Google は今週、Android 用 Chrome ブラウザが、デフォルトで提供される正確な地理的位置ではなく、「おおよその位置」のみを Web サイトと共有できるようになり、ユーザーにより詳細なプライバシー制御オプションを提供すると発表しました。 Googleは、テイクアウトの注文、配達の注文、最寄りのATMの検索などのシナリオでは、Webサイトにより正確な位置データが必要だが、地域の天気を取得したり、地域のニュースを読んだりするようなサービスに関しては、おおよその位置情報で十分だと述べた。

Googleはブログ投稿の中で、ユーザーがおおよその位置情報を共有することを選択できるようにすることで、Chromeは「位置情報をより細かく制御できるようになった」と述べた。ユーザーは、ナビゲーションやその他のシナリオが必要な場合でも、正確な位置を共有することを選択できるため、この新機能によって中核となるユーザー エクスペリエンスが犠牲になることはありません。言い換えれば、ユーザーは、「完全にオン」か「完全にオフ」かを選択することなく、さまざまな Web サイトやさまざまなシナリオに基づいて位置精度を動的に選択できます。

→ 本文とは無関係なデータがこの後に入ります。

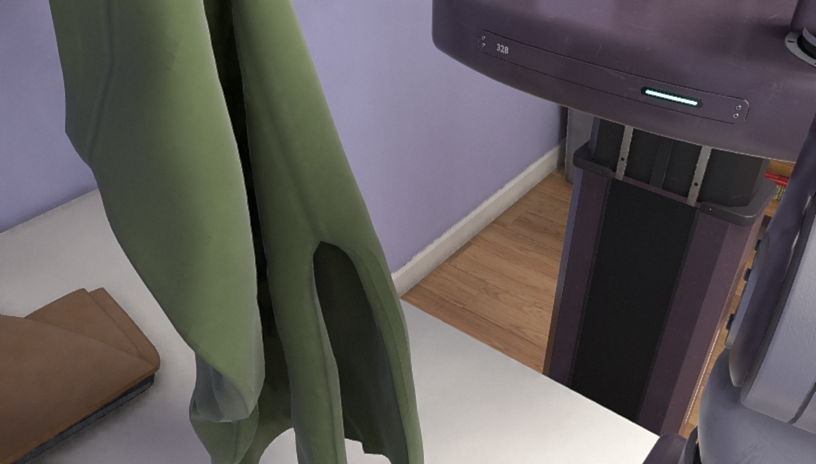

Android側に加えて、Googleは今後数か月以内にこのおおよその位置情報機能をChromeのデスクトップ版にも導入する予定ですが、具体的なスケジュールはまだ発表していません。この機能が iOS 版 Chrome で利用可能になるかどうか、またいつ利用できるようになるかについて、Google はいかなる約束や取り決めも行っていません。この「段階的なプラットフォームの進歩」のリズムは、まず新しいプライバシー機能について自社のエコシステムをサポートし、その後徐々に他のプラットフォームに拡張するという Google の一貫した慣行を継続しています。
この調整に協力するために、Googleはまた、開発者が位置情報の許可をリクエストする際に「おおよその位置」を明示的に選択したり、必要な場合にのみ「正確な位置」をリクエストしたりできる新しいWeb APIを立ち上げる予定だ。 Google は、ウェブサイト開発者に対し、位置データへの依存を再検討し、サイトの機能が正確な位置情報に本当に依存している場合にのみ、ユーザーに対して正確な位置リクエストを開始することを推奨しています。この戦略は、ソースからの高精度位置情報の悪用を減らし、「デフォルトで少ないデータ」を業界の一般的な慣行にすることを目的としています。
Android ユーザーにとって、この変更はプライバシー保護の点で「小さな勝利」とみなされます。ユーザーは Web を閲覧する際に、より透明性が高く制御可能な位置情報共有エクスペリエンスを得ることができ、Web サイトも機能とデータ収集の間のバランスを再見つける必要があります。データ プライバシーとターゲット トラッキングをめぐる論争が続く中、Chrome はおおよその位置情報オプションを導入することで、モバイル ブラウザにプライバシー制御のもう 1 つの層を追加しています。